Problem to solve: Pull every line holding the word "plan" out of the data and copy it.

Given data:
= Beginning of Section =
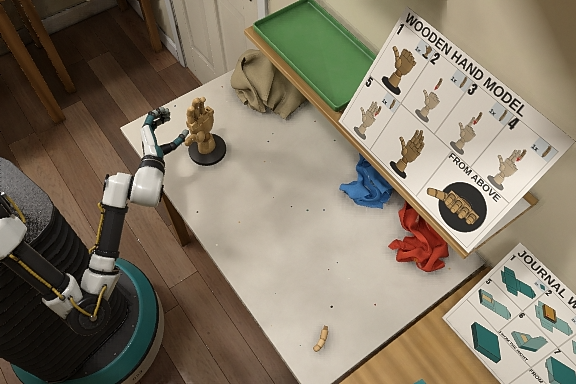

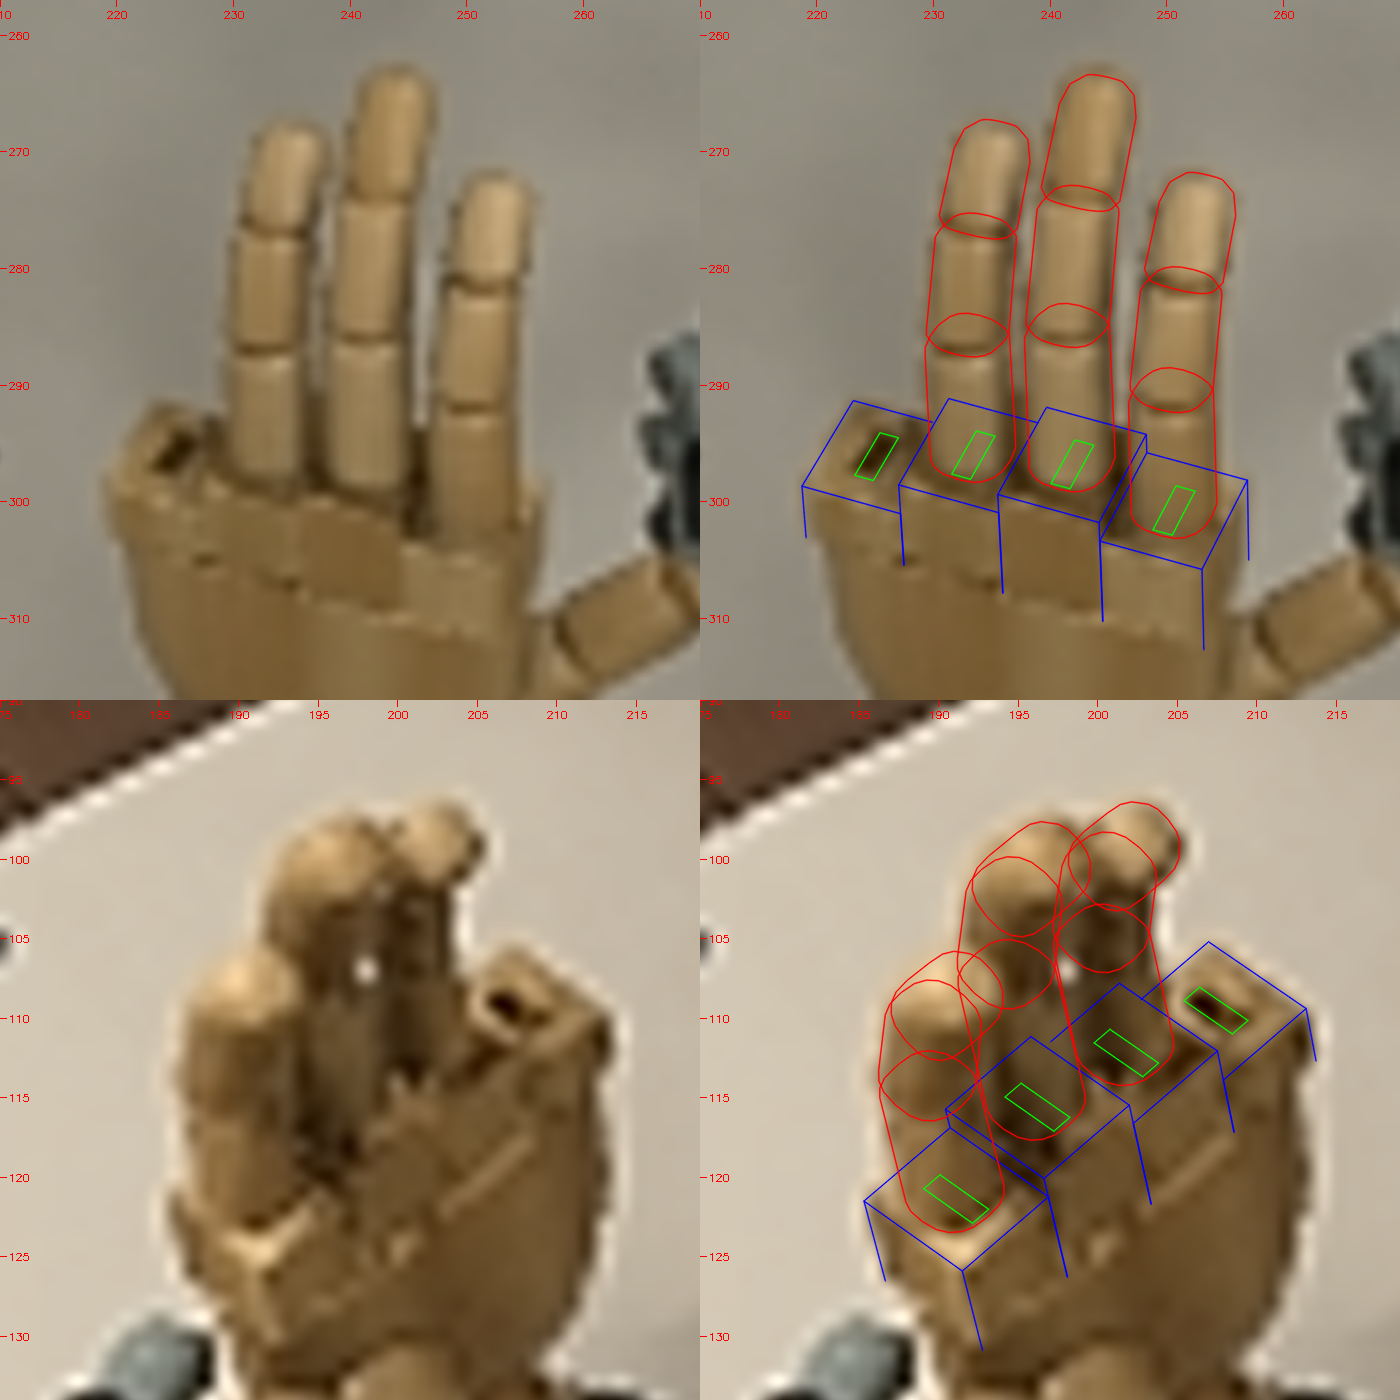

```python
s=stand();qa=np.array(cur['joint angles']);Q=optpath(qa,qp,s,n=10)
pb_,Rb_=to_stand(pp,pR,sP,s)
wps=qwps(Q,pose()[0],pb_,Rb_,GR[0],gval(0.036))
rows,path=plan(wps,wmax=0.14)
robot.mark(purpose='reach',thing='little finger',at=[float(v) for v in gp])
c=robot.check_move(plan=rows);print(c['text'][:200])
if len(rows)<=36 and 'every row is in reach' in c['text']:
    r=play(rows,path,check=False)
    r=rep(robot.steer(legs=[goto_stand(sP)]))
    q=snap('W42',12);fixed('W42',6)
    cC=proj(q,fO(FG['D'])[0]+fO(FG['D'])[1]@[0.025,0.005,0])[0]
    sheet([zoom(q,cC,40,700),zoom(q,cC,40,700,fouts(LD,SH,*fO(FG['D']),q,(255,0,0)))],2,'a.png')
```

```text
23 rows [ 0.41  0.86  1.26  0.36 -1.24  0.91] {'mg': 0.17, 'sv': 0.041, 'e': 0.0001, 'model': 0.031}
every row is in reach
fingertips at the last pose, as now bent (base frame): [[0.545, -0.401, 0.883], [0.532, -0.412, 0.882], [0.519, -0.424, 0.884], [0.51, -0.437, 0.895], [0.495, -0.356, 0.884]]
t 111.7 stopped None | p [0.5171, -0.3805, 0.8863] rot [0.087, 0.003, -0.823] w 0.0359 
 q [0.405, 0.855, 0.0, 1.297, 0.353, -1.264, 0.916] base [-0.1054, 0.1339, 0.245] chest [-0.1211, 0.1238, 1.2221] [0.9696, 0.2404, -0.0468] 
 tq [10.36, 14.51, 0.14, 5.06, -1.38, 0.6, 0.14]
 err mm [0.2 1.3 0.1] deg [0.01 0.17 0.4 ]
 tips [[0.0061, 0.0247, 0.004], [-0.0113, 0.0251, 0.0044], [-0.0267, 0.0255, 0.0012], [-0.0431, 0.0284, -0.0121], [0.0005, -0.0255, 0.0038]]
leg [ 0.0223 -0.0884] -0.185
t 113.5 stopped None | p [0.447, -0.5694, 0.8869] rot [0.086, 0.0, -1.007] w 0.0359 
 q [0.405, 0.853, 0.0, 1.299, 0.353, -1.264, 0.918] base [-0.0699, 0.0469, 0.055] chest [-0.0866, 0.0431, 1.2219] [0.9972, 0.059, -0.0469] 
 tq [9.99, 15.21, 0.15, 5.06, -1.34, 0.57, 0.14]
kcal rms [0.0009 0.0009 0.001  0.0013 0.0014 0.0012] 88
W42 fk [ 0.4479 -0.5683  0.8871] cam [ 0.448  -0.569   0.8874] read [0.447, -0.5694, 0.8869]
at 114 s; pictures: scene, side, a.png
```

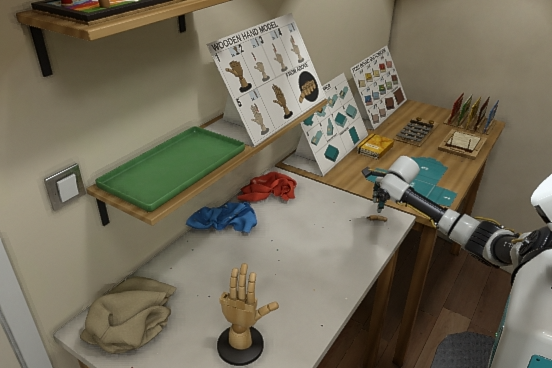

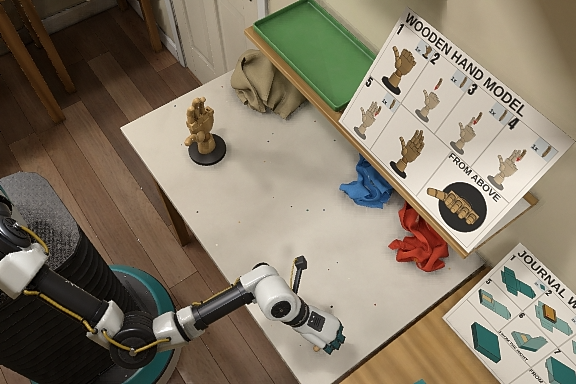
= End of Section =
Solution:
rows,path=plan(wps,wmax=0.14)
c=robot.check_move(plan=rows);print(c['text'][:200])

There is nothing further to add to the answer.